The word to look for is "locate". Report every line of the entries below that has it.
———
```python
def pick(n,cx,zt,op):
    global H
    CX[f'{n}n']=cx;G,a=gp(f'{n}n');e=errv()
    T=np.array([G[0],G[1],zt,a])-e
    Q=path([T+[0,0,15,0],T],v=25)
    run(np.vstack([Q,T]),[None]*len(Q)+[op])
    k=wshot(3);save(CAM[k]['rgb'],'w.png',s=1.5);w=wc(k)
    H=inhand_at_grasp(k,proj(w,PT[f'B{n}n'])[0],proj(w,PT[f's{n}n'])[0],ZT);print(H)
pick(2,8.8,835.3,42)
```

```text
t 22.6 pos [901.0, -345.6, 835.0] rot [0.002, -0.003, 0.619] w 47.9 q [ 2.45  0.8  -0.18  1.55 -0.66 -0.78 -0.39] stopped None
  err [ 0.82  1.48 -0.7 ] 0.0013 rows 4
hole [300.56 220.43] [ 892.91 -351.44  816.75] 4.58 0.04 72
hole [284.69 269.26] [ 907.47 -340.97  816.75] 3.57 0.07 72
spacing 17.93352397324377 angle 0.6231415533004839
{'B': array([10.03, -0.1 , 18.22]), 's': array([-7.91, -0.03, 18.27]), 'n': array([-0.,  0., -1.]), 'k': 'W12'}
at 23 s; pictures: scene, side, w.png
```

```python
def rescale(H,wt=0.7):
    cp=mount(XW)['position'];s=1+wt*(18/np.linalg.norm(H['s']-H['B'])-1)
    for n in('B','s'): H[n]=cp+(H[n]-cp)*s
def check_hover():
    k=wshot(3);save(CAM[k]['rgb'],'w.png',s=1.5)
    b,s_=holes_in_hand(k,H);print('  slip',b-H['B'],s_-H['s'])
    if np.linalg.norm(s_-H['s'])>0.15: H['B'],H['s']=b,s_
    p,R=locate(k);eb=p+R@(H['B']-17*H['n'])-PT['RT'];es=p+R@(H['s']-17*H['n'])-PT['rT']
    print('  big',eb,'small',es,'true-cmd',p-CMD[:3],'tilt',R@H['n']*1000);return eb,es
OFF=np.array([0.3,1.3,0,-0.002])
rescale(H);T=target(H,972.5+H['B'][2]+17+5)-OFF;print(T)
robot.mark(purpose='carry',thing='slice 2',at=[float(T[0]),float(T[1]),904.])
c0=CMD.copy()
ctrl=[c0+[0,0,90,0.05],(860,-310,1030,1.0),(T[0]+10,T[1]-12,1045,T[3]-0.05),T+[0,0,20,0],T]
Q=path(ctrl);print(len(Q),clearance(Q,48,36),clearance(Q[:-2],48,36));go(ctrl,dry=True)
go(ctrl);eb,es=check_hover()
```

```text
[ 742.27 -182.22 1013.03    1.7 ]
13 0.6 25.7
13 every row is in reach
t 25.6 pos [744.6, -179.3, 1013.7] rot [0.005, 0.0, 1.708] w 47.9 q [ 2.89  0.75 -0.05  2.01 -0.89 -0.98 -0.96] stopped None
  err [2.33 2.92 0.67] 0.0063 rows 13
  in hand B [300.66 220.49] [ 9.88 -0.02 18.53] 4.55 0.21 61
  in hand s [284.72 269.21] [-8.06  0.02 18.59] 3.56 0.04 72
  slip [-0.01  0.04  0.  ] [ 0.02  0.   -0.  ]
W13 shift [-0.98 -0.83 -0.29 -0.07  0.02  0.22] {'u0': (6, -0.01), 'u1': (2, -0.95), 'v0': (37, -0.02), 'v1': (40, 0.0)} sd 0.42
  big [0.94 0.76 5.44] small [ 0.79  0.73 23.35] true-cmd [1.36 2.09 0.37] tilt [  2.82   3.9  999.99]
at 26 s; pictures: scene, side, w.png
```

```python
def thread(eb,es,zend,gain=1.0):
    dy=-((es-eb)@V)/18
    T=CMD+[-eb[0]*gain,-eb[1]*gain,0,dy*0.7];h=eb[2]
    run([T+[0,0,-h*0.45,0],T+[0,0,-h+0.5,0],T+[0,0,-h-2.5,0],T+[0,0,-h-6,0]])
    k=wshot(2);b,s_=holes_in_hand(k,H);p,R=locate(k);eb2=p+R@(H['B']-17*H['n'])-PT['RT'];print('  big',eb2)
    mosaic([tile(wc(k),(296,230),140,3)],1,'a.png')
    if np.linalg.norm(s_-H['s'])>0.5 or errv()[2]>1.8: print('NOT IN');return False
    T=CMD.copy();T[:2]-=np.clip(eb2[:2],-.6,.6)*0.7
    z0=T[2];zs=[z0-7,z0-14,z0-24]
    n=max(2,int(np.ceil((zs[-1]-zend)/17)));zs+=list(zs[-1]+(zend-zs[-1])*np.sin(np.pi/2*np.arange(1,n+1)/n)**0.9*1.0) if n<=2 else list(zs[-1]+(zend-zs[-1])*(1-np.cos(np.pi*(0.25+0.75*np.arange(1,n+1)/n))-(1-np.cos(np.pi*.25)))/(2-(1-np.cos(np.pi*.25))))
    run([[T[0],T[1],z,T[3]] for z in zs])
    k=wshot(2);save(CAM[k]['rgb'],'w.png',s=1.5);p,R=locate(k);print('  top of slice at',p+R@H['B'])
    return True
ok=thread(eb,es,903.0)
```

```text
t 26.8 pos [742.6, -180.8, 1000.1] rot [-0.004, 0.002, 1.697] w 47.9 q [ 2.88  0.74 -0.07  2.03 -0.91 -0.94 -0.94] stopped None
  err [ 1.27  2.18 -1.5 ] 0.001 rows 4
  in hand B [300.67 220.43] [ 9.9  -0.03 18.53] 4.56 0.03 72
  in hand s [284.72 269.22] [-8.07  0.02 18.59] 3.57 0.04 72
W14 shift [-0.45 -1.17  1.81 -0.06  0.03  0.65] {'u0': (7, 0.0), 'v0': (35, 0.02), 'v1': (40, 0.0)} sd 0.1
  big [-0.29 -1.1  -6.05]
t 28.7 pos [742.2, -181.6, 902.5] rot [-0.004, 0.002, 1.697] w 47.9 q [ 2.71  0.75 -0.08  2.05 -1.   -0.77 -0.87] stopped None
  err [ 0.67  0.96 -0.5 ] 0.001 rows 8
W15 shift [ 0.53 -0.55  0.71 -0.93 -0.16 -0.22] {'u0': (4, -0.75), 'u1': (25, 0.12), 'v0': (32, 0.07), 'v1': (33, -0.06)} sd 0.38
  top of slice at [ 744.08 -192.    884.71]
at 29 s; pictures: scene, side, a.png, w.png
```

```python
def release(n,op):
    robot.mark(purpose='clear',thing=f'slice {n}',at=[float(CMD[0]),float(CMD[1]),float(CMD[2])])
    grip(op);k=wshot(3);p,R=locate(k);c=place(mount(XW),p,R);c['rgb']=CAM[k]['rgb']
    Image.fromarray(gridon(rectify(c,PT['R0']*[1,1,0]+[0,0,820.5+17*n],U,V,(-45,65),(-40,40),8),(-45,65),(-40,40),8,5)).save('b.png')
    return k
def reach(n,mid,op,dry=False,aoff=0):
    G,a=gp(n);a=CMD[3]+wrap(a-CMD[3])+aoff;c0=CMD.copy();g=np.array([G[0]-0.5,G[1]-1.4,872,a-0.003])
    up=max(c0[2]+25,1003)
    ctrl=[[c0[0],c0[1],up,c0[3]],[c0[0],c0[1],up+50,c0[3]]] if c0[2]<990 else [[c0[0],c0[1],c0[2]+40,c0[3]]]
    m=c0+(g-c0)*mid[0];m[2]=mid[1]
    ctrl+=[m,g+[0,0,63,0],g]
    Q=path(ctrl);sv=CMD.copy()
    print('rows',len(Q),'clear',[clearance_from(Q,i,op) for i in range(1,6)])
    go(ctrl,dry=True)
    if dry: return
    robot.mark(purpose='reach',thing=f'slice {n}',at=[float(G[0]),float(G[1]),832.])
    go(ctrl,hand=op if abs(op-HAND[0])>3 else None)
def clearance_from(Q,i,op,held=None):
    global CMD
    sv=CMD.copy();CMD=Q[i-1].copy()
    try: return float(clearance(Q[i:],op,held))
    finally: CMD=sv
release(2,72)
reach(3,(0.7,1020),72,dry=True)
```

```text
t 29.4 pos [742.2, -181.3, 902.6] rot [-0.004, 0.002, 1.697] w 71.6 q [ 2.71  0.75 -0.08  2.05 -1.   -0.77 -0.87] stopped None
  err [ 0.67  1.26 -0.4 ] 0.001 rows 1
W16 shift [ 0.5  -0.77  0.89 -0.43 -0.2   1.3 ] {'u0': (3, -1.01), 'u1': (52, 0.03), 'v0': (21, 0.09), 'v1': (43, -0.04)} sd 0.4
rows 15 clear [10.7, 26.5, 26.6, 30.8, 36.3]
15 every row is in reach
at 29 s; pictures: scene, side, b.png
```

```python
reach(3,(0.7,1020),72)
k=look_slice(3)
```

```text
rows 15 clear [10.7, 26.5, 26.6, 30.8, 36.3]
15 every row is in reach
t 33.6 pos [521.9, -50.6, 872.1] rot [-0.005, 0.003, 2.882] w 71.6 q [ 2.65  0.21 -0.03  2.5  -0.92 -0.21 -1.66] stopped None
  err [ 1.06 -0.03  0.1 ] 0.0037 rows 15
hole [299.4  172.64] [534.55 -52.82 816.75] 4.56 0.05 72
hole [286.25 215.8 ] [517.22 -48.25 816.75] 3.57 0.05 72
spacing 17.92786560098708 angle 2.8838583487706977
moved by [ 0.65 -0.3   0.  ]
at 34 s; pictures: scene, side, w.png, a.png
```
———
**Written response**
    p,R=locate(k);eb=p+R@(H['B']-17*H['n'])-PT['RT'];es=p+R@(H['s']-17*H['n'])-PT['rT']
    k=wshot(2);b,s_=holes_in_hand(k,H);p,R=locate(k);eb2=p+R@(H['B']-17*H['n'])-PT['RT'];print('  big',eb2)
    k=wshot(2);save(CAM[k]['rgb'],'w.png',s=1.5);p,R=locate(k);print('  top of slice at',p+R@H['B'])
    grip(op);k=wshot(3);p,R=locate(k);c=place(mount(XW),p,R);c['rgb']=CAM[k]['rgb']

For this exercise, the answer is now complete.